There are two possible limitations of our study. The first is that we designed our study in a way that we could analyse motor preparation based on cues in the single and mixed blocks by including uninformative cues. This way we could compare the time-course of the informative procues and anticues across the preparation intervals, but this also reduced severely the number of trials that represent direct transitions from procue to anticue trials (or vice versa), so that we could not examine local switch costs. We deemed this inability to assess “local” switch costs (i.e., switch vs. repeat in mixed blocks) as acceptable given that the above-mentioned meta-analysis (Wasylyshyn et al., 2011; see also Chen & Hsieh, 2023, for an updated meta-analysis) did not find consistent evidence for the existence of age-related switch costs. Yet, it would still be interesting to examine age-related effects in local mapping switch costs in future studies.
Another possible limitation of the present study refers to the duration of the mapping cue in the mixed-mapping condition that indicated the relevant mapping rule at the start of each trial. This mapping cue was visible for a constant period of 750 ms. Then it was replaced by a blank interval of 750 ms, after which the left-right motor preparatory cue appeared. Effectively, this procedure created a time window of 1500 ms to encode and consolidate the relevant mapping rule in working memory. Since estimates of working memory consolidation vary between 25 ms and 1000 ms (Carlos, Santacroce, TamberRosenau, 2023), it seems unlikely that the present switch costs were the result of insufficient consolidation of the mapping rule in working memory. On the other hand, the possibilities of temporal decay and attentional refreshing of items that are no longer physically present (Camos et al., 2018) remain an open issue and could be addressed in future work by manipulating the temporal dynamics of the mapping rule cue.

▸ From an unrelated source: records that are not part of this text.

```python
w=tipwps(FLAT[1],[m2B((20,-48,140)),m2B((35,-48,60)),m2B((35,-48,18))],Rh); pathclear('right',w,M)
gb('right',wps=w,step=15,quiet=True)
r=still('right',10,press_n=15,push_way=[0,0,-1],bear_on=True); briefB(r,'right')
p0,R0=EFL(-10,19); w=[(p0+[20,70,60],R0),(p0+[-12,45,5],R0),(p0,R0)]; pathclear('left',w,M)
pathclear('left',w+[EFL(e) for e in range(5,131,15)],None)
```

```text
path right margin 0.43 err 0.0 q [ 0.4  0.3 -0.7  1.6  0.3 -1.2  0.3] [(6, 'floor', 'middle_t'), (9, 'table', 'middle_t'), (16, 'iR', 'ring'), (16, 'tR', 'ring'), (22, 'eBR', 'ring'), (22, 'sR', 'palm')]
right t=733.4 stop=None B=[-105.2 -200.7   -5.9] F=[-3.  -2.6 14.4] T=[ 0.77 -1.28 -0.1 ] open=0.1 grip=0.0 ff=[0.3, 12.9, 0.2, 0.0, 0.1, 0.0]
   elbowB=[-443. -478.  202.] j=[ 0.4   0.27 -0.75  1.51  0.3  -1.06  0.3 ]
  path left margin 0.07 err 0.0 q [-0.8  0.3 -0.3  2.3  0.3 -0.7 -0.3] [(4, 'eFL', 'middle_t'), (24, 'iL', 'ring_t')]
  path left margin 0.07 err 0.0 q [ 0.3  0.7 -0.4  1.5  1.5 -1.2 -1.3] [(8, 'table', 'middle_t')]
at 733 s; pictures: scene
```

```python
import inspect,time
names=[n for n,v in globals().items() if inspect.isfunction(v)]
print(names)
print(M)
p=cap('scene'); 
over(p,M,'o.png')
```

In addition to the present left-right (unilateral) cues, future work could also investigate the effects of mapping rule switching on preparation efficiency with bilateral cues, that is, cues specifying fingers on different hands. Experimental evidence and theoretical considerations have established that bilateral cues are more difficult than unilateral cues, requiring more effortful processing to generate beneficial preparatory effects (Adam et al., 2003, 2005). Inclusion of bilateral cues would allow a strong test of the suggestion that greater processing demands may reveal a robust interaction between aging and mapping rule switching on motor preparation.
In conclusion, the study combined two established experimental paradigms, finger cuing and task switching, in a novel way. The findings revealed that mapping rule switching impaired cue-based motor preparation, especially with longer preparation intervals, where proactive control prevails. This interaction between mapping rule switching and motor preparation suggests a common functional basis, which we tentatively identify as the capacity of working memory. In particular, in line with executive-attention theory of working memory capacity (Redick & Engle, 2011), we propose that response selection processes operating in working memory underlie the interacting effects of mapping rule switching and motor preparation.